Omar Phillips

Personal information
- Full name: Omar Jamel Phillips
- Born: 12 October 1986 (age 39) Boscobel, Saint Peter, Barbados
- Nickname: Ramo
- Height: 6 ft 0 in (1.83 m)
- Batting: Left-handed
- Bowling: Right-arm medium pace
- Role: Batsman

International information
- National side: West Indies;
- Test debut (cap 277): 9 July 2009 v Bangladesh
- Last Test: 17 July 2009 v Bangladesh

Domestic team information
- 2007–2011: Combined Campuses and Colleges
- 2012–2018: Barbados

Career statistics
| Competition | Test | FC | LA |
| Matches | 2 | 57 | 18 |
| Runs scored | 160 | 2,524 | 260 |
| Batting average | 40.00 | 26.56 | 14.44 |
| 100s/50s | 0/1 | 1/13 | 0/1 |
| Top score | 94 | 204 | 62 |
| Catches/stumpings | 1/– | 62/– | 4/– |
- Source: ESPNcricinfo, 10 October 2021

= Omar Phillips =

West Indian cricketer

Omar Jamel Phillips (born 12 October 1986) is a West Indian former cricketer who played domestically for the Combined Campuses and Colleges and Barbados as well as appearing in two Test matches for the West Indies. A left-handed opening batsman, he got his Test opportunity following a dispute between the West Indies Cricket Board and the Players' Association. On his debut against Bangladesh he scored 94.

==Career==
Phillips was born on 12 October 1986 in Boscobel, Saint Peter, Barbados.
Having previously represented Jamaica at youth level Phillips made his professional debut in October 2007 when appearing for the newly formed Combined Campuses and Colleges (CCC). He made his one-day debut against Trinidad and Tobago, opening the batting he scored 34. He made his first-class later in the 2007–08 season against Leeward Islands. During the 2008–09 season he was a regular in the CCC team, playing nine matches and scoring 577 runs at an average of 32.05. This included his only first-class century, an innings of 204 against the Leeward Islands which came from 396 balls and included 23 fours and 4 sixes.

Phillips was selected in the West Indies A squad to play Bangladesh in their 2009 tour opener, although he didn't play. On 8 July, he was named in the Test squad following a pay dispute between the West Indies Cricket Board and the Players' Association which led to the first XI boycotting. He made the starting line-up for the first Test at Arnos Vale Stadium, one of seven debutants for the West Indies. In their first innings he top scored with 94, falling six runs short of becoming the sixth Windies batsman to score a century in his first Test innings. He scored 14 in the second innings as the West Indies lost by 95 runs. In the second Test he made 23 and 29 as Bangladesh won again to complete a series victory.

In 2010, Phillips was selected for West Indies A tours of Bangladesh and England. Phillips was captain of the CCC team for the 2010–11 season in which they reached the final of the regional four-day competition.

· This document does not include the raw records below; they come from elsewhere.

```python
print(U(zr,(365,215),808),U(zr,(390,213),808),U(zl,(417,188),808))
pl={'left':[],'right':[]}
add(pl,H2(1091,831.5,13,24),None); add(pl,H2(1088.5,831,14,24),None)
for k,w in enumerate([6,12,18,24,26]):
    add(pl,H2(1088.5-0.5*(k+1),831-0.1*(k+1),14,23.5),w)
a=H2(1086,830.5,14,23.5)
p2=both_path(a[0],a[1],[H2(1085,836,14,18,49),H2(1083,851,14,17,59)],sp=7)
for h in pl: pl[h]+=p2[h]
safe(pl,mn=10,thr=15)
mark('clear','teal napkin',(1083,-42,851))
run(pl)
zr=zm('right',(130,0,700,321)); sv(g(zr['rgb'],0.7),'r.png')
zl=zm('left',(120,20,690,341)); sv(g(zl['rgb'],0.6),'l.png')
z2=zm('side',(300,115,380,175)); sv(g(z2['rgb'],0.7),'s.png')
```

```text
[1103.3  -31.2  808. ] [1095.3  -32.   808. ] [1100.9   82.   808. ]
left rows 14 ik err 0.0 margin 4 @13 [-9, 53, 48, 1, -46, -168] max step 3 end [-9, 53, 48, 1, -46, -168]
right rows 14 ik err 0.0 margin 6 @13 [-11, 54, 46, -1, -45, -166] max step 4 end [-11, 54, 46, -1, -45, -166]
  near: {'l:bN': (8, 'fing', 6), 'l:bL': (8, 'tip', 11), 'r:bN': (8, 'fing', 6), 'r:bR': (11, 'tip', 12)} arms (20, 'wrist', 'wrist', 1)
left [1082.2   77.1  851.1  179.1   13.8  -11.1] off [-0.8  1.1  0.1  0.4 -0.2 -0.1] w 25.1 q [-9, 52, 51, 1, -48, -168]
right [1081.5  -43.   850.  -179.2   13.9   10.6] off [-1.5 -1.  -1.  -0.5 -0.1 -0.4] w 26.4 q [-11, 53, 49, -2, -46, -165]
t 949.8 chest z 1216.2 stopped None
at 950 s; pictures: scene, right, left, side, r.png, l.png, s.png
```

This was his last season with CCC before joining Barbados.

In December 2014, Phillips was struck on the back of the head while at the non-striker's end causing him to lose consciousness for six minutes. He was taken to hospital for tests which cleared him of anything more serious than concussion.

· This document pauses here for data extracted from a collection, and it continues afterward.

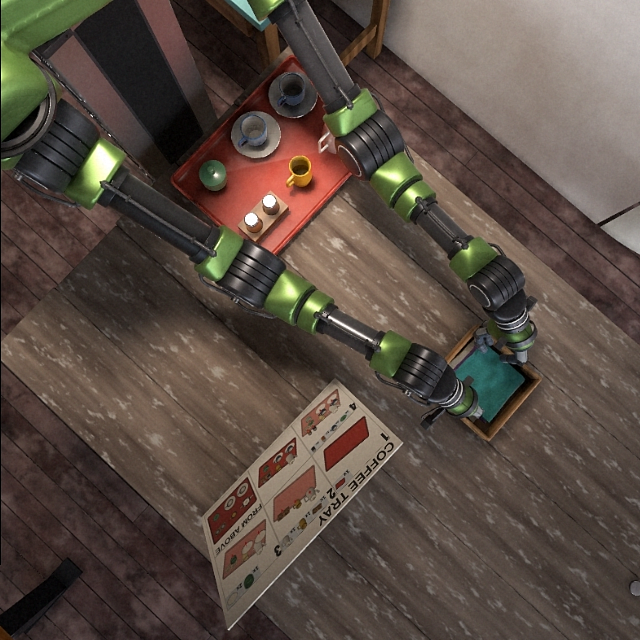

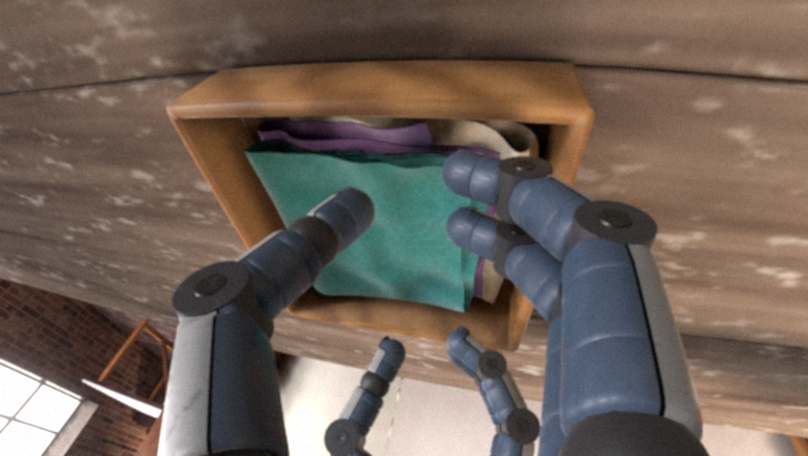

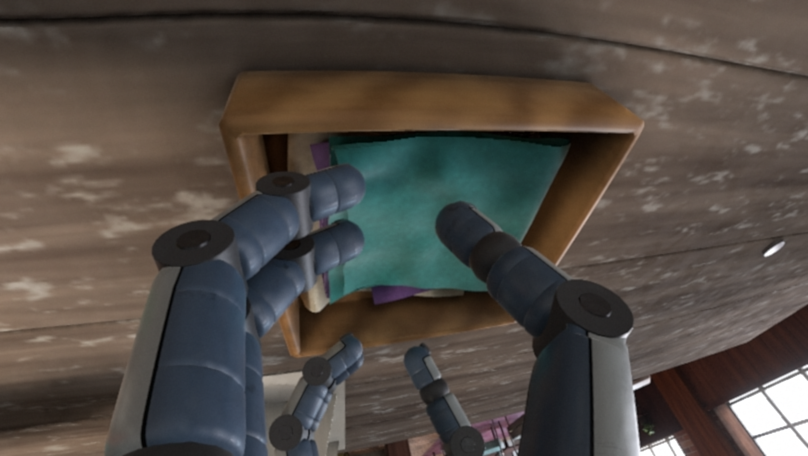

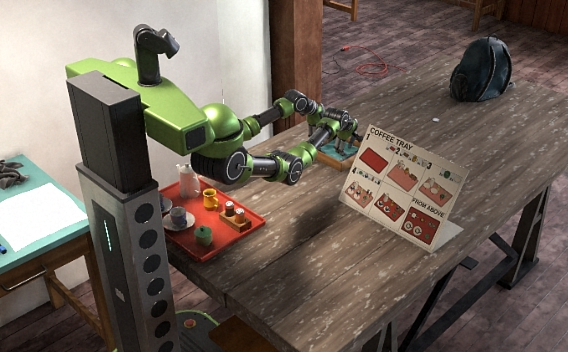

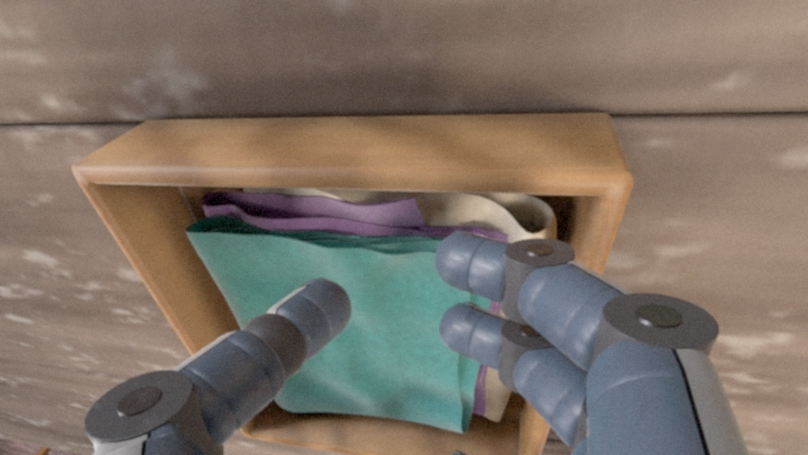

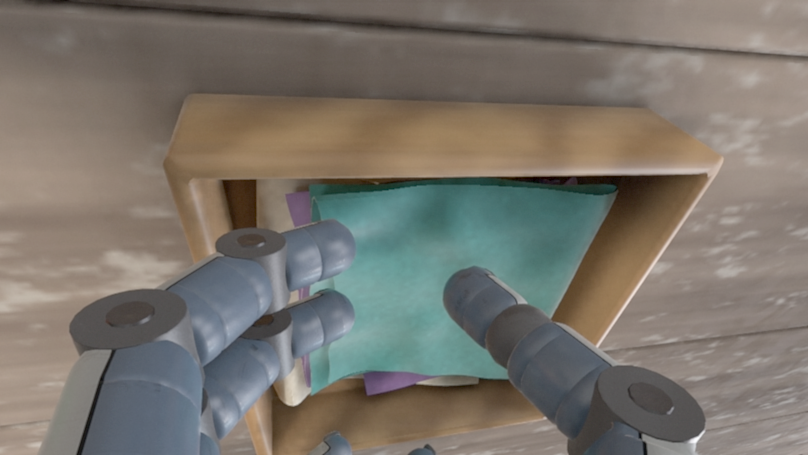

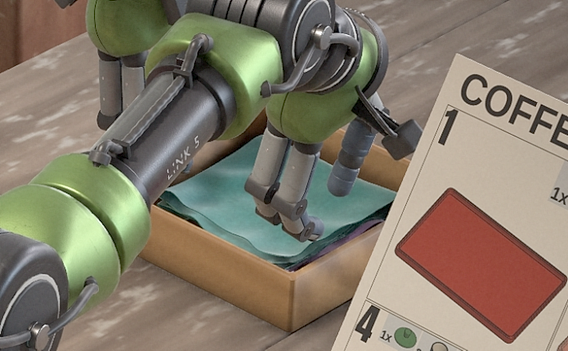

Phillips made his final first-class appearances during the 2016–17 season, before four matches in the 2017–18 Regional Super50 brought an end to his professional cricket career.

At the end of 2018, Phillips took a player/coach role with Stratmore Cricket Club in Melbourne. In December 2022, the West Indies called up Phillips to act as a substitute fielder in the second Test of their tour of Australia as several members of the squad were unavailable.